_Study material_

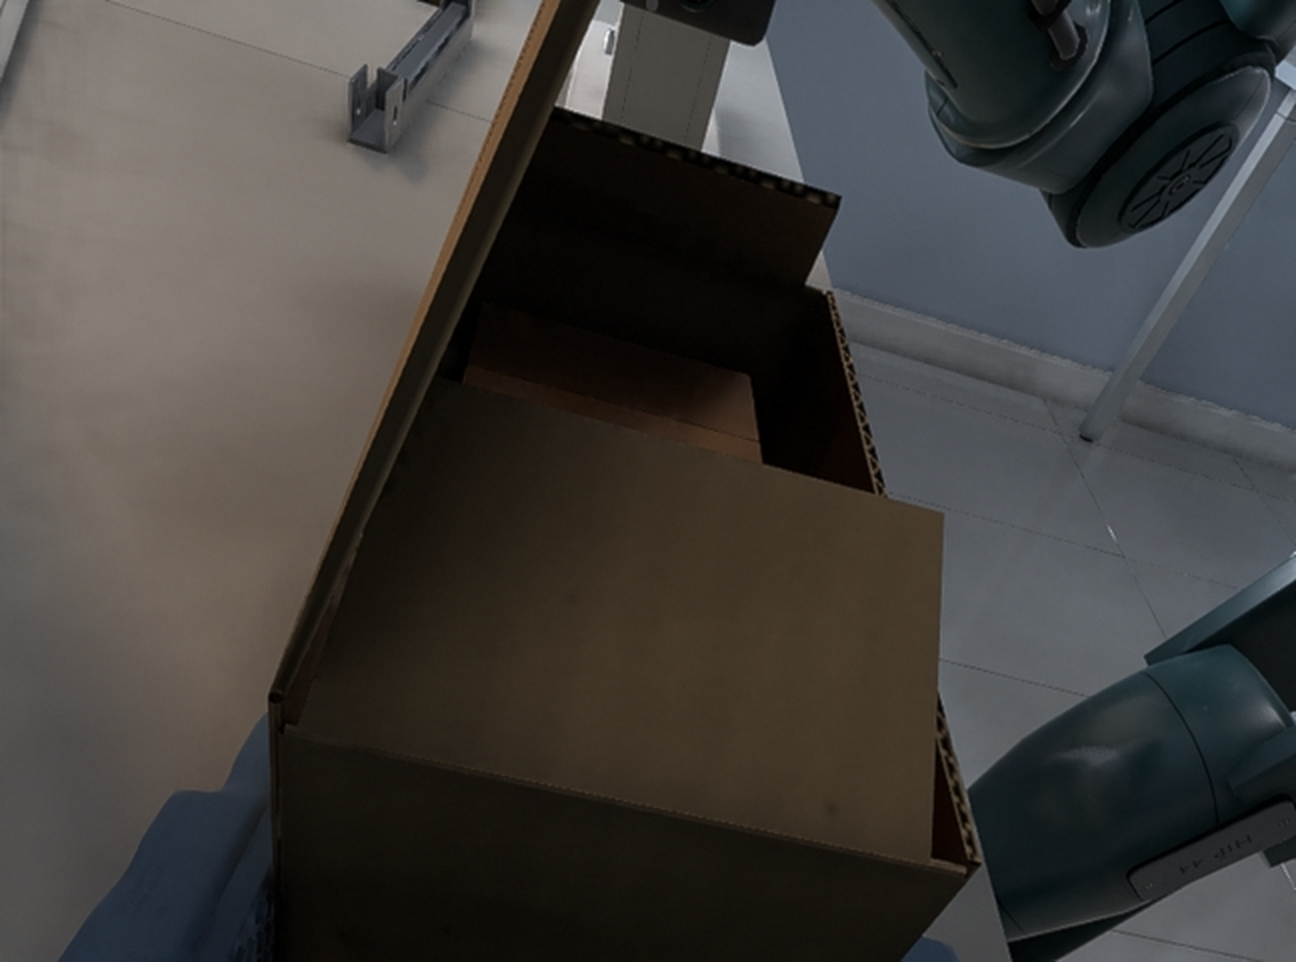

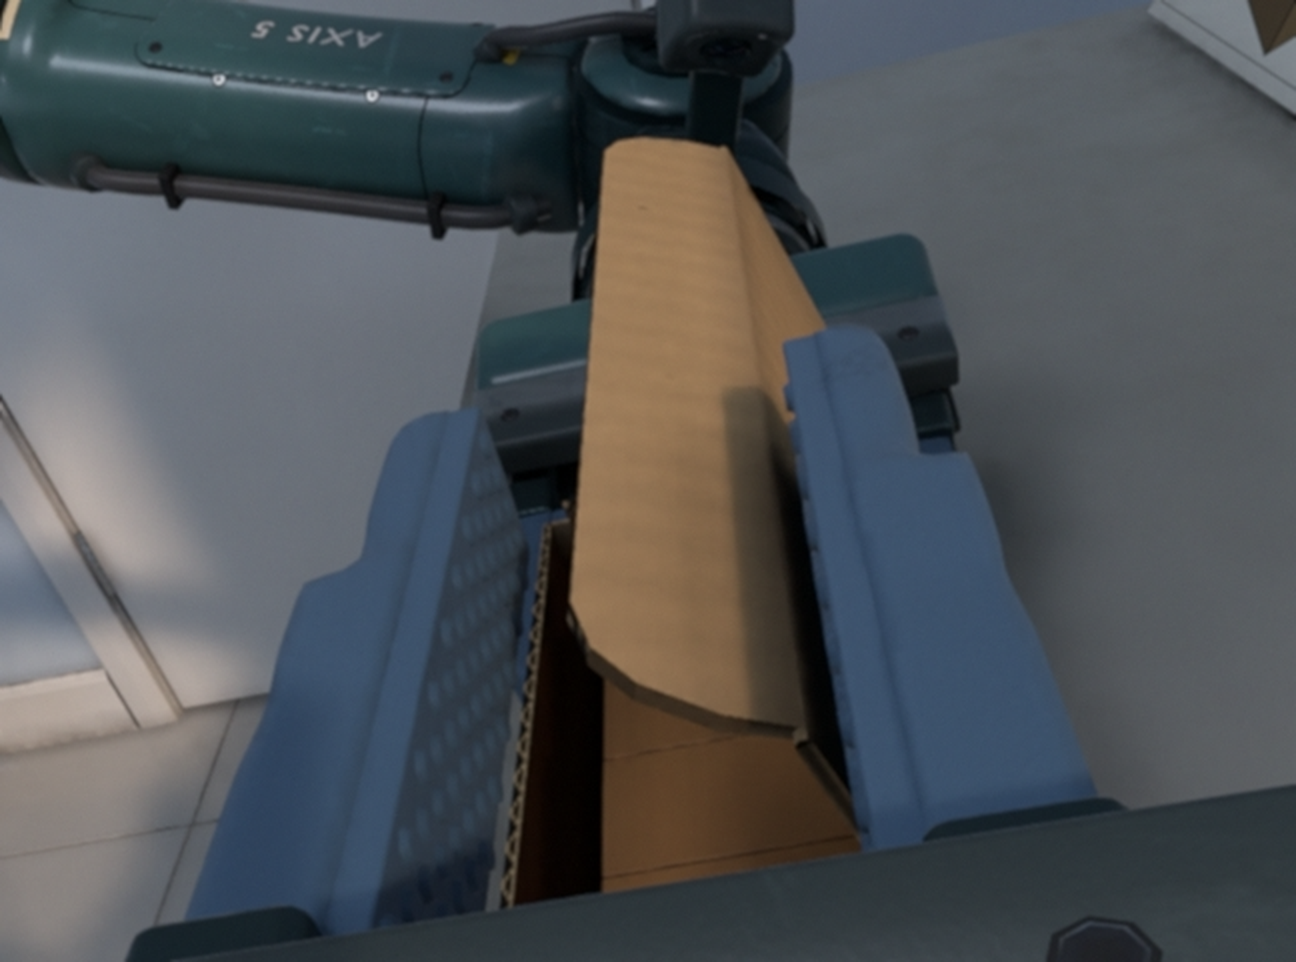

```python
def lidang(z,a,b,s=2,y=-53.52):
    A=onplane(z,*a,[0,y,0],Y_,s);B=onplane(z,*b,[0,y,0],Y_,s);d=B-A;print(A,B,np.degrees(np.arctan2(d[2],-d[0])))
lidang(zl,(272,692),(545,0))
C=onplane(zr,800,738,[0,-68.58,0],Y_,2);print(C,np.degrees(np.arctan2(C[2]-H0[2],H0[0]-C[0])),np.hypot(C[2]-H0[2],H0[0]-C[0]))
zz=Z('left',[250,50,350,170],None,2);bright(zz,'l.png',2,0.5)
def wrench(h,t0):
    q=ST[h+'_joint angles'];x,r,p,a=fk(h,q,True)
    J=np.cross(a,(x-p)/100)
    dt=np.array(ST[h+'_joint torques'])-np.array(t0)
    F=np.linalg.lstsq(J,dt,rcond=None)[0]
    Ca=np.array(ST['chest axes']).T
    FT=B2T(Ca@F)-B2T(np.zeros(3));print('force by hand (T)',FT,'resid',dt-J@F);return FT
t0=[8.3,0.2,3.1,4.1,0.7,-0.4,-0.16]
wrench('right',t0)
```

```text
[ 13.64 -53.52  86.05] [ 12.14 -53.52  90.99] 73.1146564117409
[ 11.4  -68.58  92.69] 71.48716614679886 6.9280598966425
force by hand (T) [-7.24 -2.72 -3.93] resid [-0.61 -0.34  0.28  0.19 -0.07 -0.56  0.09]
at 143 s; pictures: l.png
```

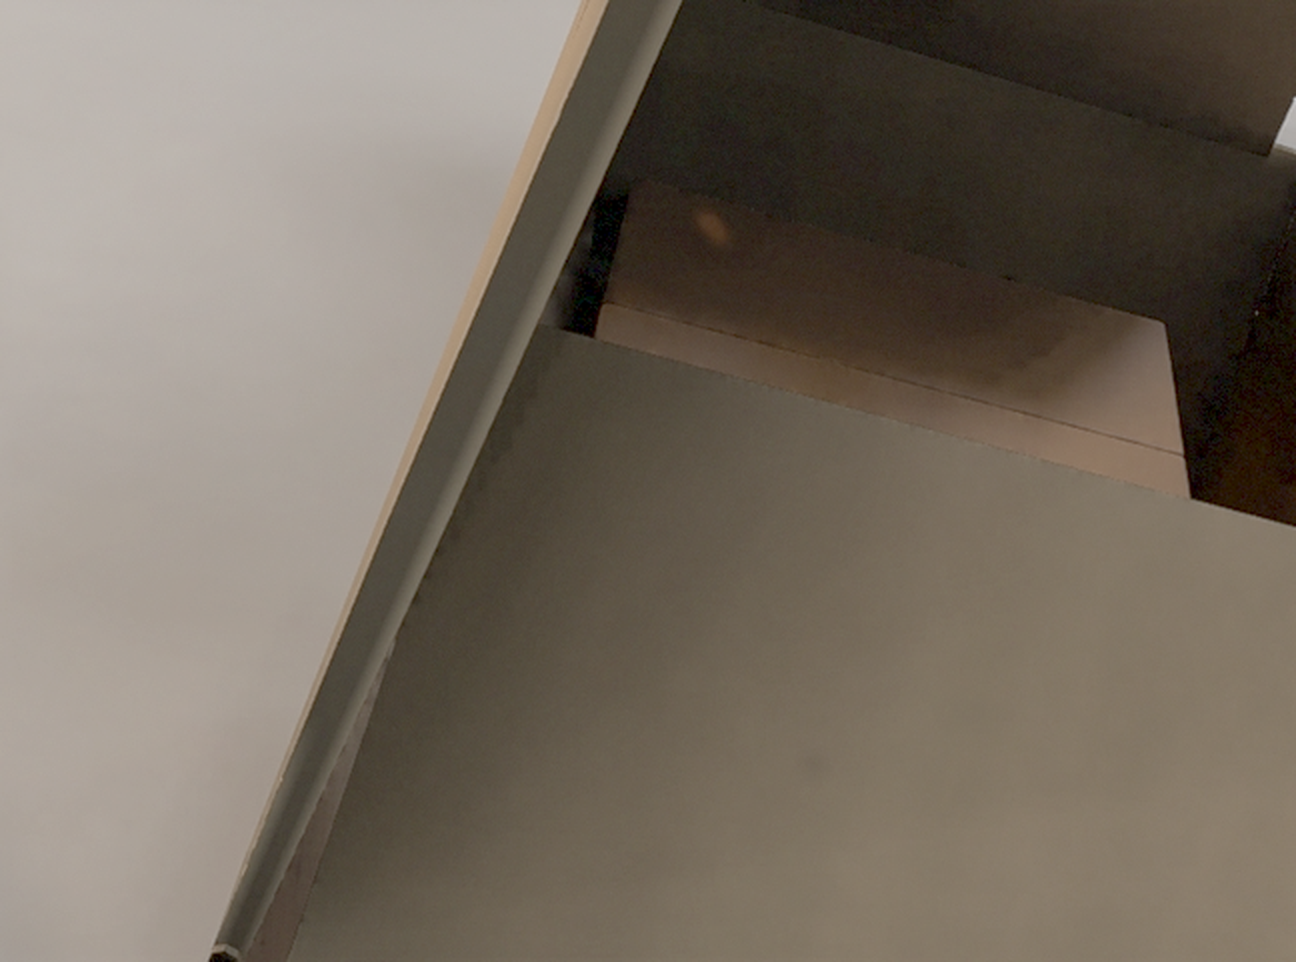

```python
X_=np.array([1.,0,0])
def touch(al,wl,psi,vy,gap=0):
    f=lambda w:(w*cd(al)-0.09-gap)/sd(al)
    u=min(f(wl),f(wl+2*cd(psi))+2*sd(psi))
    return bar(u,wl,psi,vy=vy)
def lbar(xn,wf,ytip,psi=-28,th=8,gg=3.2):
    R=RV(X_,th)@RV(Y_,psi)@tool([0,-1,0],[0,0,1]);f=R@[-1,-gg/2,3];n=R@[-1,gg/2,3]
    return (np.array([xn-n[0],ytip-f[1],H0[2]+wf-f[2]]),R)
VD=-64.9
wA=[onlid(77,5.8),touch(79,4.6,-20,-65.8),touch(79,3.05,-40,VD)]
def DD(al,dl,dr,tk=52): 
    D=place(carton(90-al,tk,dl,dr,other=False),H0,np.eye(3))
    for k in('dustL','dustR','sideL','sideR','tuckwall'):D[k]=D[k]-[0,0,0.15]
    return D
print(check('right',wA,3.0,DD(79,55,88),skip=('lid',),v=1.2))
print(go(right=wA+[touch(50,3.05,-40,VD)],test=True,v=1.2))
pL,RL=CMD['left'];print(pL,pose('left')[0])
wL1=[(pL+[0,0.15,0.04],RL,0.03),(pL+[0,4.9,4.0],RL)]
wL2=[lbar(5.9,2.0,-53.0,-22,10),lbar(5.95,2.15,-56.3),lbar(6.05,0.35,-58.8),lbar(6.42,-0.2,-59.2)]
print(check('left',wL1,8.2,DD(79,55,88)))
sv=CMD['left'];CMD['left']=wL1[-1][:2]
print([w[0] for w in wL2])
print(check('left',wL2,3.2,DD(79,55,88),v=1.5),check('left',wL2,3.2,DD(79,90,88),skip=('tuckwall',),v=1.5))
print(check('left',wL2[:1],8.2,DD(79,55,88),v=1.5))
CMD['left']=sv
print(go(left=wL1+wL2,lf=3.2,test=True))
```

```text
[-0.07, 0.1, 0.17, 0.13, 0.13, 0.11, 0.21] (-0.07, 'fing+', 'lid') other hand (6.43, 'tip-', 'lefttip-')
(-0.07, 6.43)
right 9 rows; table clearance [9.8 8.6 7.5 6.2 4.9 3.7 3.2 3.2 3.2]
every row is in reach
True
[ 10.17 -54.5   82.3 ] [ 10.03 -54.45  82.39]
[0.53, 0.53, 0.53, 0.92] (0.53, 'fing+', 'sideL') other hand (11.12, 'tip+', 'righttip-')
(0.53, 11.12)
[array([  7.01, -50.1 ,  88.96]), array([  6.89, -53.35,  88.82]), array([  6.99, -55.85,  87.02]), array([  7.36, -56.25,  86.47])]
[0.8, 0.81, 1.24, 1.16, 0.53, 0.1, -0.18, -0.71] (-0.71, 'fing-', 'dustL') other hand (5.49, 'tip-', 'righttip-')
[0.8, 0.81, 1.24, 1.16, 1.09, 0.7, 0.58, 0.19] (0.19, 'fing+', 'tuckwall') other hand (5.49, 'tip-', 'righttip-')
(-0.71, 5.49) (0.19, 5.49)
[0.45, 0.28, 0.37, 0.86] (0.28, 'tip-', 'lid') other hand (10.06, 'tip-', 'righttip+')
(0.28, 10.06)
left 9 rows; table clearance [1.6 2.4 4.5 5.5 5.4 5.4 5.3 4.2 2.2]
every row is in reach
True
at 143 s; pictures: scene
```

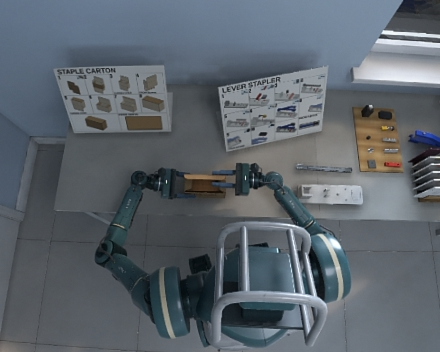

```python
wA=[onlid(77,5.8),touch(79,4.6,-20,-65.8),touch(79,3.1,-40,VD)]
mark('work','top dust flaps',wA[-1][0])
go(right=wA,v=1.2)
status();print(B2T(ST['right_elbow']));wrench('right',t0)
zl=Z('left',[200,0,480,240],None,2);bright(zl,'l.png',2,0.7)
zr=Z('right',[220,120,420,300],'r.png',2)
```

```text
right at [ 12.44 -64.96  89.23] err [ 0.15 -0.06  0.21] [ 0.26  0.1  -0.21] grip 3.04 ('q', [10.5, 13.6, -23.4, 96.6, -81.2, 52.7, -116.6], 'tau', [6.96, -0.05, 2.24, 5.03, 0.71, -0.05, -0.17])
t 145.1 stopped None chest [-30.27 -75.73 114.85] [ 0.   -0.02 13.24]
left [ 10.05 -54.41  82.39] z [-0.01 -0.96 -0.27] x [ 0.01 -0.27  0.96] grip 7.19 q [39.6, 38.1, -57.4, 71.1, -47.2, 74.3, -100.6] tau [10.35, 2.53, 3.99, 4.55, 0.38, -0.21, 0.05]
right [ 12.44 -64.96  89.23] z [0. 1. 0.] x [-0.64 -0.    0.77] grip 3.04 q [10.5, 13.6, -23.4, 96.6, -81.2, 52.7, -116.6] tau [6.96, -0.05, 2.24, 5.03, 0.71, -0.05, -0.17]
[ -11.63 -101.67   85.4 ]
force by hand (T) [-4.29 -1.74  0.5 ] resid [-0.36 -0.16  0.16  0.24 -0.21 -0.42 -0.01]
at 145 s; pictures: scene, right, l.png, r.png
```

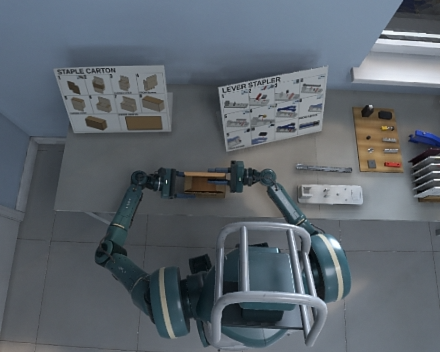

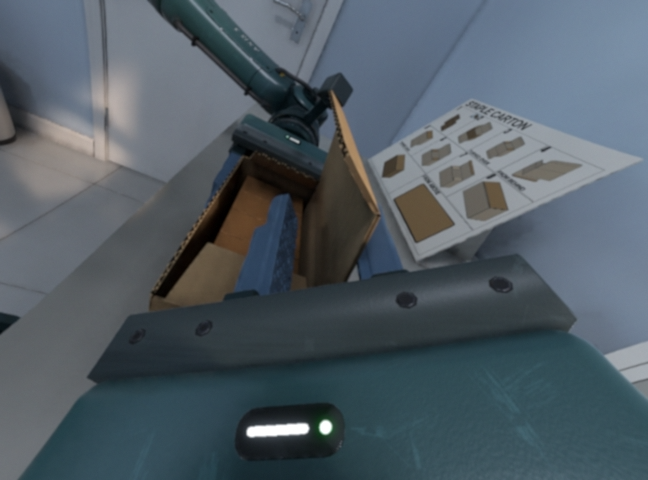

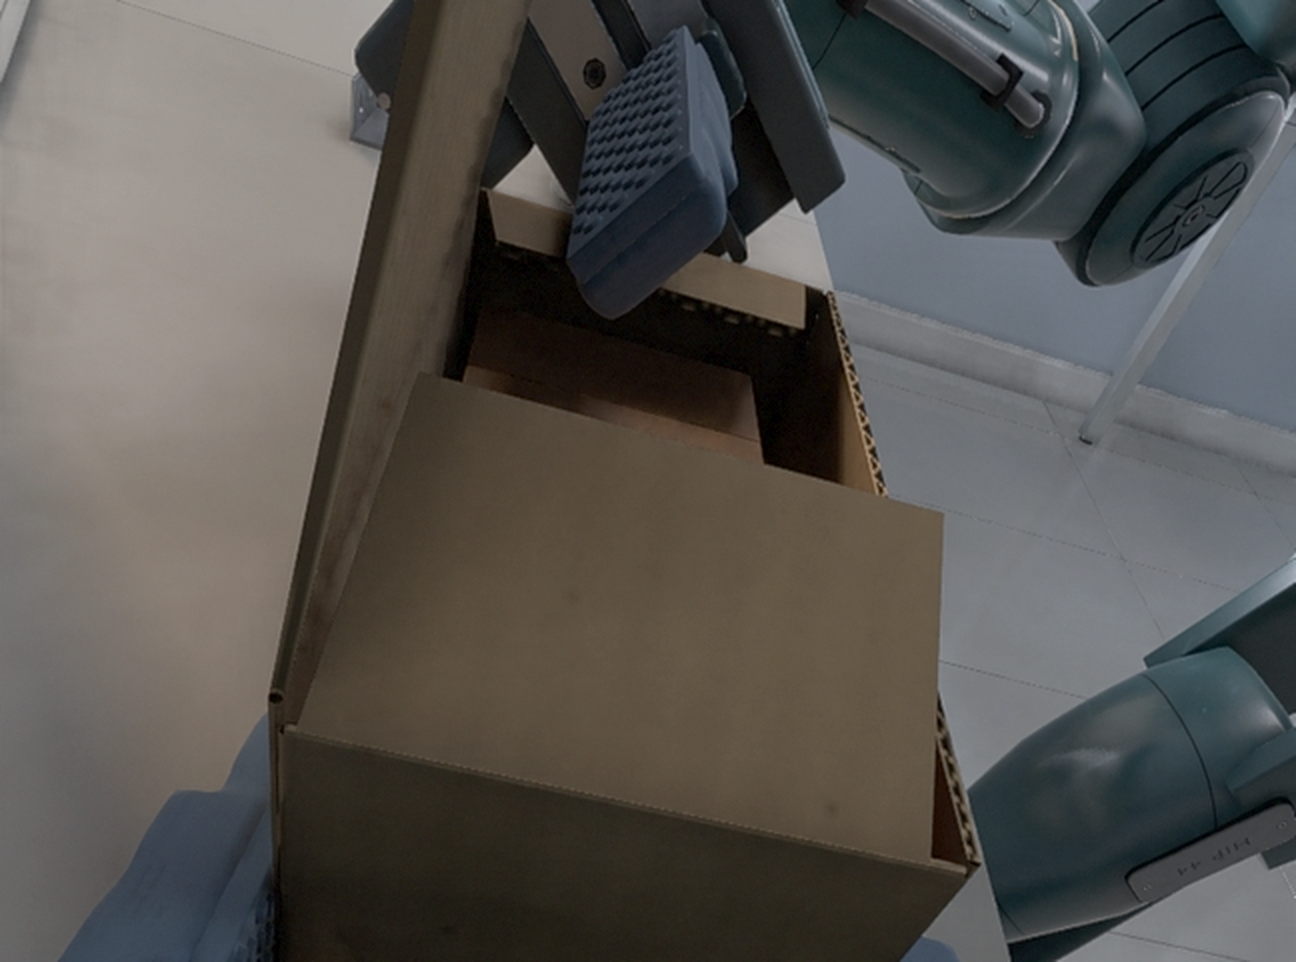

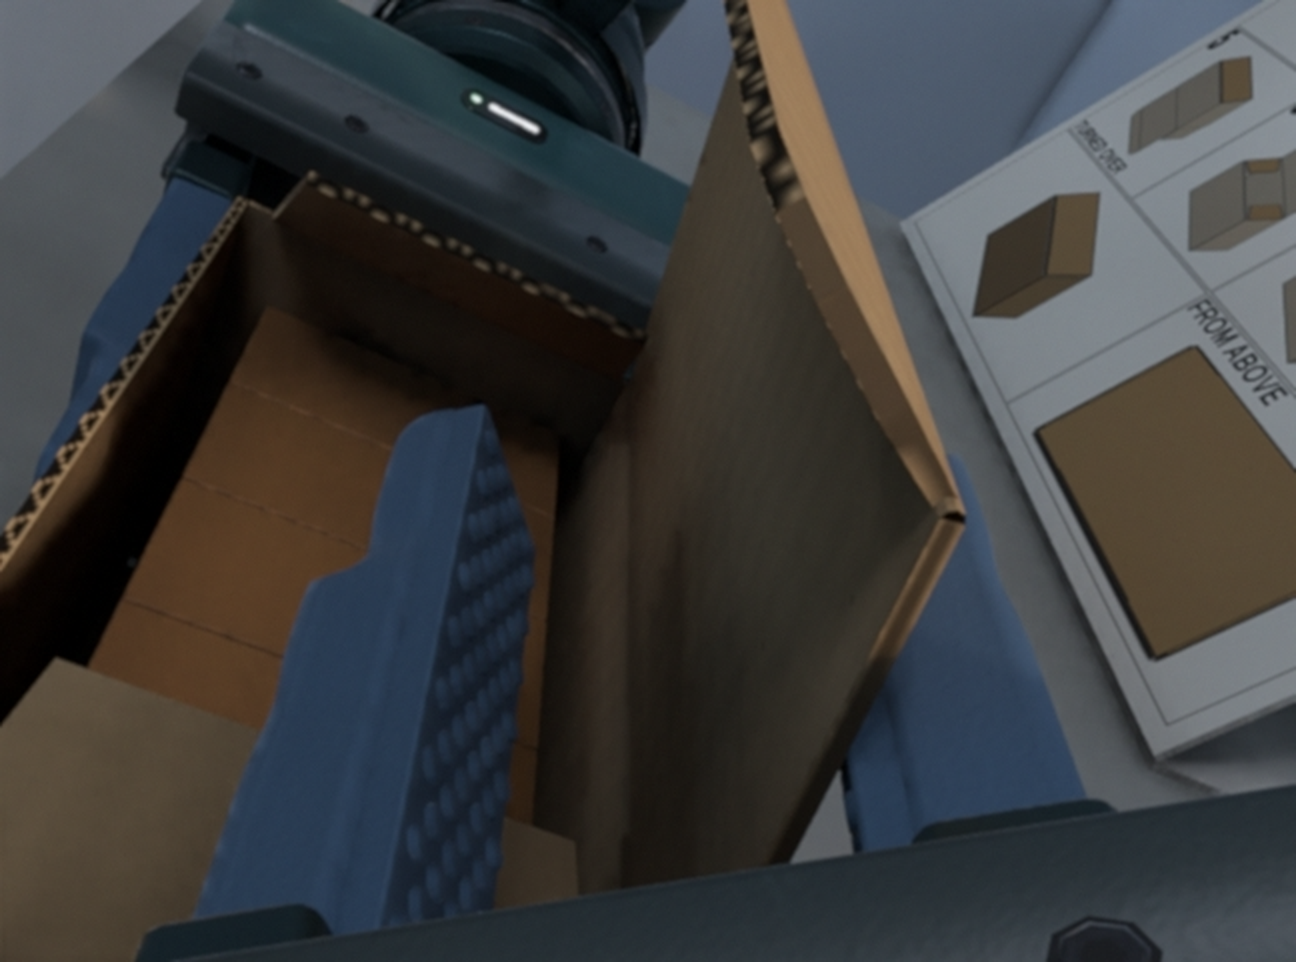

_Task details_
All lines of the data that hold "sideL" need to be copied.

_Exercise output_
    for k in('dustL','dustR','sideL','sideR','tuckwall'):D[k]=D[k]-[0,0,0.15]
[0.53, 0.53, 0.53, 0.92] (0.53, 'fing+', 'sideL') other hand (11.12, 'tip+', 'righttip-')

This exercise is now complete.